After a year of treatment, I was considered healthy enough to do my treatment outpatient and go back to college.

I was told it would be a smart decision to take a small credit load and stay close to home. So instead of returning to UWO, I went to a small community college in Baraboo, WI.

I took a full load of 16 credits, the exact opposite of what my doctors suggested. This was only a month after having to use a walker for the past year.

After two semesters at the community college, I decided it was time to go back to Oshkosh. I still had a dream of being a sports broadcaster and I knew UWO was my best opportunity to do so.

When I came back to UWO, I was still receiving chemotherapy orally every day and was going back to Madison once a month for three rounds of chemotherapy and a spinal tap. My hip was deteriorating from the side effects of steroids, chemotherapy and other drugs.

Simply walking from my dorm room to the classroom, a short five- to 10-minute walk, gave me extraordinary pain. I had to give myself pep talks every morning just to walk to class, but I was willing to put myself through the pain to achieve my dreams.

I finished my chemotherapy treatment in March of 2018.

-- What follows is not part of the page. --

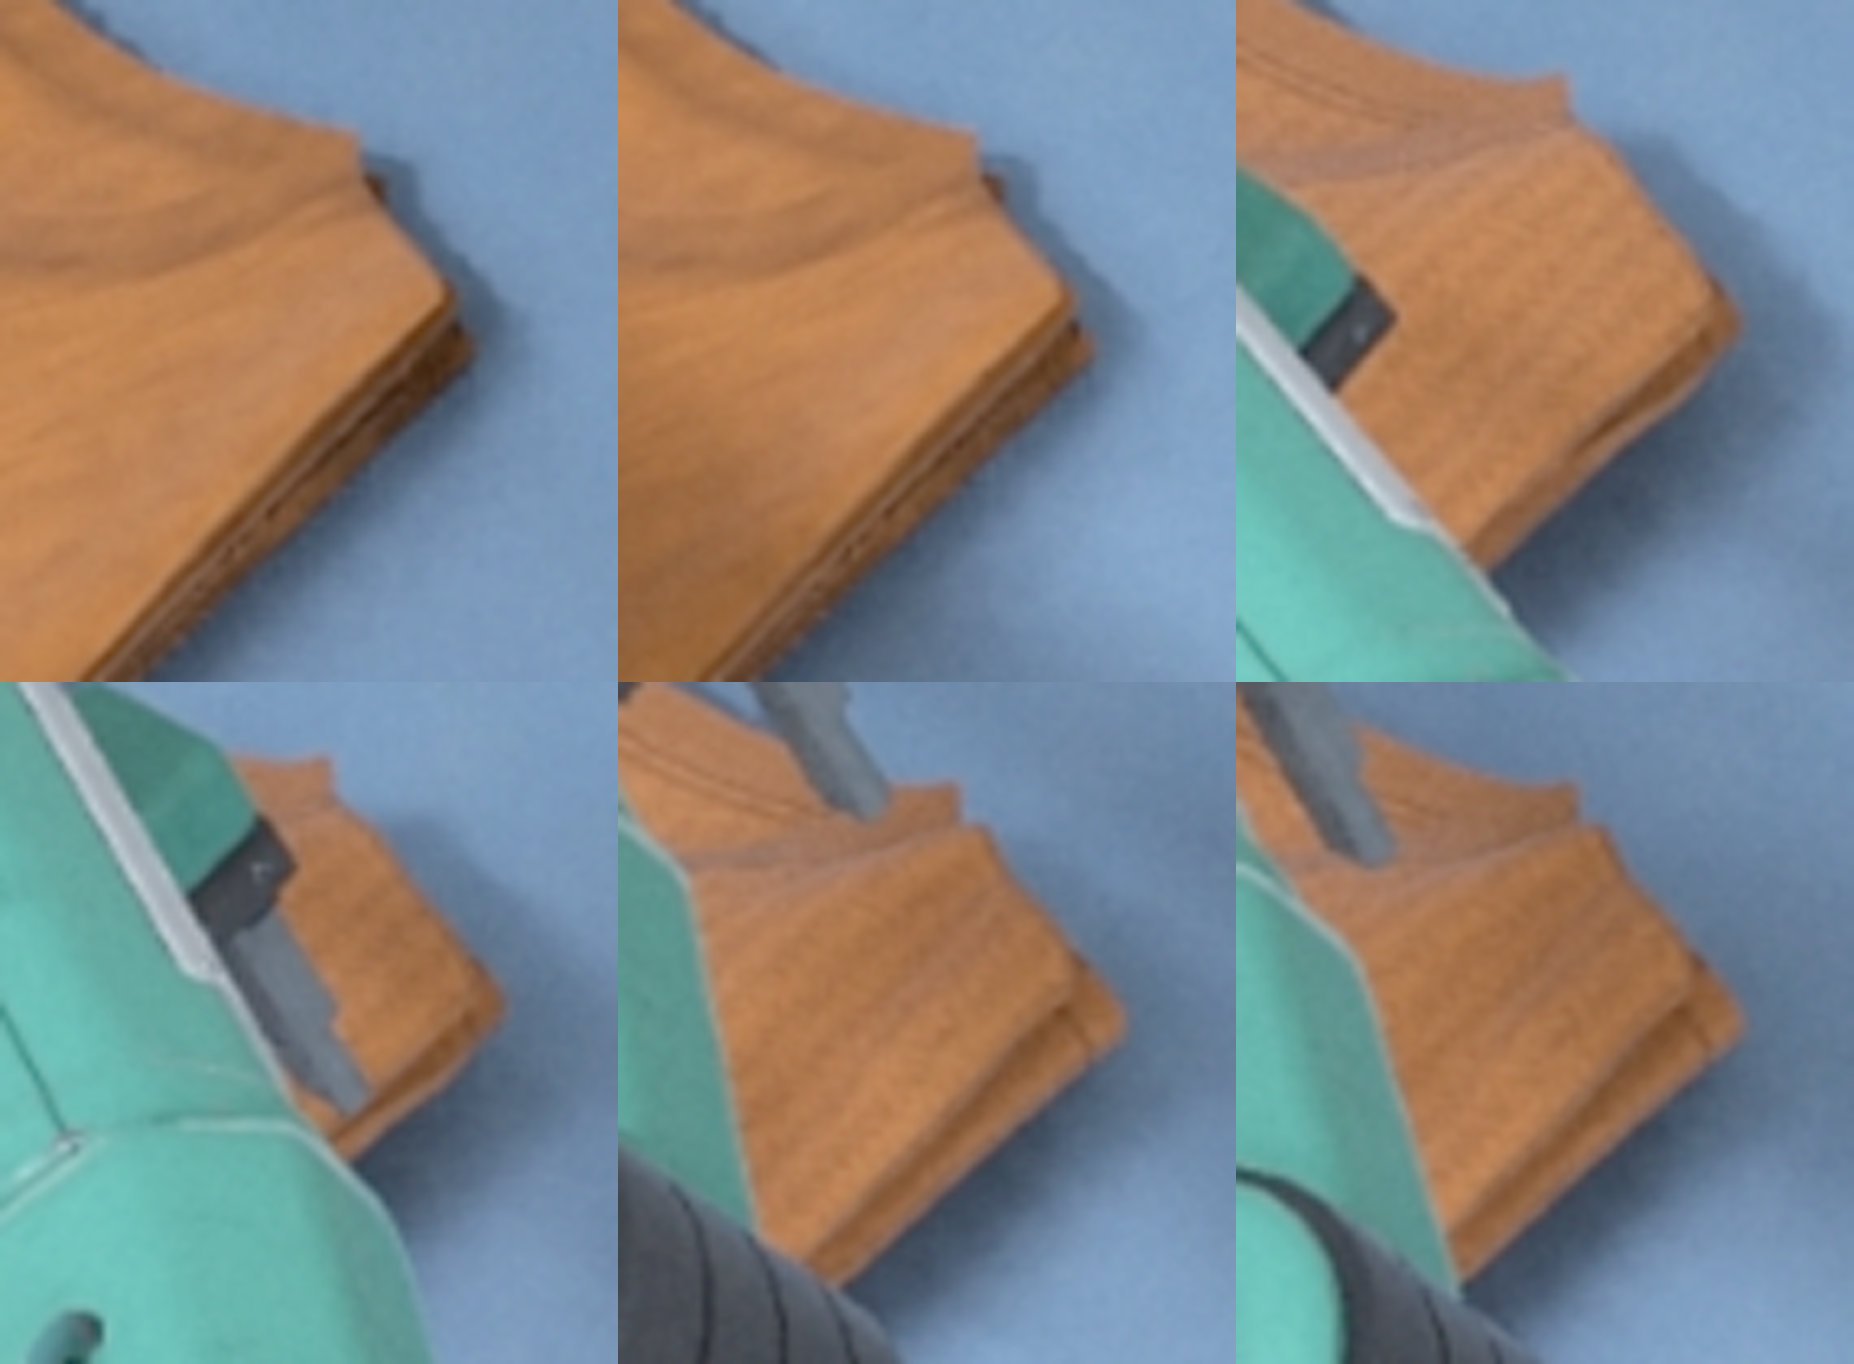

When UWO’s men’s basketball team made it to the Final Four, I was given the opportunity to call those games at the age of 22. Some broadcasters go their whole career without ever getting an opportunity to call a championship game.

The game happened to be on March 21, one year from the exact day I received my last chemotherapy treatment. I just sat in my chair and started crying.

I had gone through three and a half years of chemotherapy treatment and I was about to call a national championship game. I was healthy and strong — my dreams were coming true.

My coworkers did not know about my past. I tried to keep it a secret because I didn’t want to be viewed any differently, and I didn’t want any pity given to me.

The Titans would go on to win the Division III Championship game that day. March 21, 2019 will go down as a historic day for UWO, but to me, it will be remembered as the first day of my new life.

I am now the sports director for WRST radio at UWO, co-hosting “The Sports Page,” and I also run my own podcast, “StewsPicks.” I will be graduating this December.